The shock of the loss was enormous, especially for the problems already faced with his father on such a belief. James was isolated from their family and friends for a long time and the relationship with the father never returned to normal. Good
perceivers are references to the event in several letters of Metallica
in the following decades, especially "The God that Failed" and "Until
It Sleeps", explicit lyrics about it. The tragic event also created a nickname for James at school for his attitude alone: the child more angry the world.

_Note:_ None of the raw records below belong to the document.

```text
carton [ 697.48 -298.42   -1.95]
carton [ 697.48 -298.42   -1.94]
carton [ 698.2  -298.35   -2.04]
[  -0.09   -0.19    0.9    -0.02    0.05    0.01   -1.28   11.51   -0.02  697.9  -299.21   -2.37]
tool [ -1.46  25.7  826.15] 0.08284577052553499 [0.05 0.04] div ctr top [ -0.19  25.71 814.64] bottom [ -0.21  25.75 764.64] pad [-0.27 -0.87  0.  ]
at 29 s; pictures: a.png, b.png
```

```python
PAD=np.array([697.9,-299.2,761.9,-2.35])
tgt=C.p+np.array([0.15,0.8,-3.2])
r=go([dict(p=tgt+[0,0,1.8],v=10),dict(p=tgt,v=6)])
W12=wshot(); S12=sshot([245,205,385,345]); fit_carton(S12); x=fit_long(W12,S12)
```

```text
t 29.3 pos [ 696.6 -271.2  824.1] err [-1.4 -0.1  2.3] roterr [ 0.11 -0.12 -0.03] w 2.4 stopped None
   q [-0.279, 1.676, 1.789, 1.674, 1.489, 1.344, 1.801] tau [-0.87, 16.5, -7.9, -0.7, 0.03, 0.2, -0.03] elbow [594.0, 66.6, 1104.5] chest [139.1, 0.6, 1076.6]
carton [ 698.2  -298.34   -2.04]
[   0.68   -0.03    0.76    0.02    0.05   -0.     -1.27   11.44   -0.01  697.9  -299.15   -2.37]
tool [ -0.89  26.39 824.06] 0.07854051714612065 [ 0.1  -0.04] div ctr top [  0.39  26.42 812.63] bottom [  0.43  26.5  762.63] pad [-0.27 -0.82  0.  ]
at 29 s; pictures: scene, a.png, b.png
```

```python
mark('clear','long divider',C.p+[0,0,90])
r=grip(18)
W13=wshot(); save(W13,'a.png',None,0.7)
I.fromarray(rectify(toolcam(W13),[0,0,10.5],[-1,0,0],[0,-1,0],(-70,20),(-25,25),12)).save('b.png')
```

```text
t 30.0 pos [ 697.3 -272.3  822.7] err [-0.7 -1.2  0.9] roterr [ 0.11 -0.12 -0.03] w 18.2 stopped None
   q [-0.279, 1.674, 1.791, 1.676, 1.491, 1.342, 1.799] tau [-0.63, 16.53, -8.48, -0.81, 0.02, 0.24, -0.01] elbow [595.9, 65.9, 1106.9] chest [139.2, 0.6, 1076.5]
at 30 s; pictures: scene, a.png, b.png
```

As soon as he could, James left home and went on to dedicate the song still in the 70s. The first concert he attended was the famous Long Beach Arena in 1978 to see Aerosmith and AC / DC with his brother. At
the same time, James has assembled a first band called Leather Charm
with some school friends, then changed their name to Obsession and
played in the colleges of the city, without major repercussions.
The
Obsession, James wrote his first letter but the small audience who
attended the presentations always preferred the covers, which rather
annoyed the young Hetfield, out to top flight. The
others (in the Veloz brothers on bass and drums and Jim Arnold on
guitar) preferred to remain as a cover band, after all was what pleased
the fans. A
curiosity of Obsession was their roadie main: nothing more and nothing
less than Ron McGovney, the future first bassist of Metallica.
Moved
from district and school, James formed his third band with new
colleagues, the Phantom Lord, Hugh Tanner (chosen for being the only
kid in the neighborhood to have a Flying V guitar), Jim Mulligan on
drums and, later, Ron on bass. Many of the riffs from Metallica's early songs were born in this phase of the Phantom Lord. The band has even been the first where James sang and played guitar at the same time.
Over
the months, the Phantom Lord changed his name and came to be called
Leather Charm with James leaving the guitar aside to focus solely on
vocals. Among the songs played by the band, the favorite was the cover of "Remember Tomorrow" from the first Iron Maiden album.
The
Leather Charm has recorded a demo before the end of the beginning of
1980, but this recording of those items is almost impossible to find
and worth a few thousand dollars.
In
1980, finally the ways of James and Lars when they crossed the future
drummer, before his trip to the tour of Diamond Head, placed an
advertisement in a newspaper called the Recycler, looking for
headbangers to form a serious band, which value the Heavy Metal and a career in the genre. Without hesitation, James Hetfield and his friend Hugh Tanner responded to the ad and marked a first jam at the home of Lars. James
was so excited about the possibility of a career that ponder the
possibility of incorporating the work of Leather Charm with Lars on
drums depending on the outcome of a match.
Unfortunately, this first contact was a real fiasco as Lars, the drummer, was still a nice player. Totally disillusioned, James Ulrich advised the speaker to leave the sticks for their own good, turned and walked away. The two would meet again almost a year later.